On stage, Cook laid out the gulf. A9 had been a dual-core design on 14 nm. The A10, he said, moved to 10 nm and eight cores. From 14 to 10 nm, from two cores to eight, the jump sounded dramatic, and the performance claim sounded more surprising still. In his words, overall speed rose ninety percent over the previous 6S generation. If you translated that to domestic benchmark scores, he said, the iPhone 7 would land around 350,000 points.

In other words, the A10's generational span, by Apple's telling, collapsed years of incremental steps into one lunge. The message to rival phone makers watching the stream was not subtle.

Heifeng's face stayed calm, but he did a fast mental recalculation.

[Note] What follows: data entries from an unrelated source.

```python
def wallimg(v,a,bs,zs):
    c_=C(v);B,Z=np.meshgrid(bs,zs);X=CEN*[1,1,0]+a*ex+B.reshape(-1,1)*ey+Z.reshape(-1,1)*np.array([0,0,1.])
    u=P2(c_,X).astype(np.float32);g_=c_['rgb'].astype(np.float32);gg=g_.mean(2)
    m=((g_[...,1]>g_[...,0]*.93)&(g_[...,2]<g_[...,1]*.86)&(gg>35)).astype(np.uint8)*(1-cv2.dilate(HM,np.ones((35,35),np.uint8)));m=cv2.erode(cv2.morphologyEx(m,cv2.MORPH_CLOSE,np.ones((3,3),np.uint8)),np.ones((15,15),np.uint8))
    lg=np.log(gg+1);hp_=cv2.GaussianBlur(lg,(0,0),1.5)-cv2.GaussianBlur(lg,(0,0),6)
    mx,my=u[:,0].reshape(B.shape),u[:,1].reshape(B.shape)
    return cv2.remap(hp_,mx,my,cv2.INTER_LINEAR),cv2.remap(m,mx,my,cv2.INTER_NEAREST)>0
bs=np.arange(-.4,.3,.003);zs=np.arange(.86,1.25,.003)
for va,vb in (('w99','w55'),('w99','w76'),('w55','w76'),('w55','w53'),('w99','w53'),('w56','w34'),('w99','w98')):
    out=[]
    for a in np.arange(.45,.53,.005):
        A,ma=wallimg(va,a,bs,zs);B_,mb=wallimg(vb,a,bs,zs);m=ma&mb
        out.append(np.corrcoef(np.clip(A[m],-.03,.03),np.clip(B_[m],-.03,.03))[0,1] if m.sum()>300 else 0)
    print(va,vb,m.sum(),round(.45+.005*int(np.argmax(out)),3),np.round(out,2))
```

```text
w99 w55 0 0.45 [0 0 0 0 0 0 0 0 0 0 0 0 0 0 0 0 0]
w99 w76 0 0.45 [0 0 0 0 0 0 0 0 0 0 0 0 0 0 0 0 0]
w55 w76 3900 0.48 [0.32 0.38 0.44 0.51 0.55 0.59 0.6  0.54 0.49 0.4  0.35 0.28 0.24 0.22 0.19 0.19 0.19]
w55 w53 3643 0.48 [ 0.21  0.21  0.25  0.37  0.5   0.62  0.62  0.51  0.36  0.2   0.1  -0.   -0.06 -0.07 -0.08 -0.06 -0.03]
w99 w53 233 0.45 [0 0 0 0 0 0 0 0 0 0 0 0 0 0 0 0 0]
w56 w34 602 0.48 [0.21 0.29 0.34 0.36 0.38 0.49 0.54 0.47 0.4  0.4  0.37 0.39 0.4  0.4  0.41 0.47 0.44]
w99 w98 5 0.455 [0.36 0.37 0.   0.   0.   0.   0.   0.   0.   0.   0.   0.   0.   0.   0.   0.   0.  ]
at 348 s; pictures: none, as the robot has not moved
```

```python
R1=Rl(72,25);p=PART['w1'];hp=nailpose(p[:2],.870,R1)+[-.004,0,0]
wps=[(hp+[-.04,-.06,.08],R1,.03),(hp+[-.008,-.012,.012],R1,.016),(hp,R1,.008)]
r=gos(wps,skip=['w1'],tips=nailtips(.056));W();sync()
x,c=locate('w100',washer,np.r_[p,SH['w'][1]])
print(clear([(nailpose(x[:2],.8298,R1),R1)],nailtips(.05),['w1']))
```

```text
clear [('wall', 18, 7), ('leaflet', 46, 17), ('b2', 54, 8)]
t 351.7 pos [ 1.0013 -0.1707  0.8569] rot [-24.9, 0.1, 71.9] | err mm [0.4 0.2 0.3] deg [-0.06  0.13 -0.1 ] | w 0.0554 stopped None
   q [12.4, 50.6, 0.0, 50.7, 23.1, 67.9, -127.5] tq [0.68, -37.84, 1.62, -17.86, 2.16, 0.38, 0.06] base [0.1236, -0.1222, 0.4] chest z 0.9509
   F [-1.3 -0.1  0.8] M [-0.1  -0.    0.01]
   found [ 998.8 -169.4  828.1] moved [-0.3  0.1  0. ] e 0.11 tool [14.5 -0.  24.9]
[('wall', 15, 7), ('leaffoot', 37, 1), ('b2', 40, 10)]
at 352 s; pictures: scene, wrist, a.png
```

He had planned to let Kunpeng A3 retake the crown from Apple and Qualcomm. On current tuning, A3's composite score hovered near 300,000, and even an aggressive push would struggle to crest 350,000. Against what Apple had just claimed for the A10, it would be a hard head-to-head.

Cook kept the drumbeat going. The screen moved to a new Retina HD panel with a wider color gamut and higher brightness. The cameras stepped up too, with an 8-megapixel front unit and a 20-megapixel rear module with optical stabilization, 2× optical zoom, and 10× hybrid zoom. Water and dust resistance reached IP67. The battery crept up to 2,300 mAh, though charging remained at 5 V, 1 A. Nothing earthshaking on the power side, yet in aggregate, the sheet looked clean.

The room in Piao City was silent for a few seconds after the segment ended. Then Heifeng spoke. "File the jack decision as settled industry direction," he said. "Treat dual speakers as baseline on the X-series. For the rest, hold your nerve. Where we cannot match, we out-execute."

He did not posture for his own team. Apple's move on the port solved Huaxing's dilemma in one stroke. The rest would be patience and craft. Integration stays the trend. Ports go away, first the headphone jack, then eventually the charging hole when wireless is good enough. Between those waypoints, the work is the same: build a phone that earns its space gram by gram, and spend every cubic millimeter inside the shell on something the user can feel.

By the end of the keynote, the internet had settled into its familiar split. Some mocked Apple for "courage" and nickel-and-diming. Others cheered the cut and welcomed the cleaner body and louder stereo. Heifeng did not bother to join the noise. He went back to the X3 checklist, drew a line through the headphone port, and made a note beside speakers, required.

Apple's show had done him an odd favor. It had given him cover to do what he wanted to do anyway.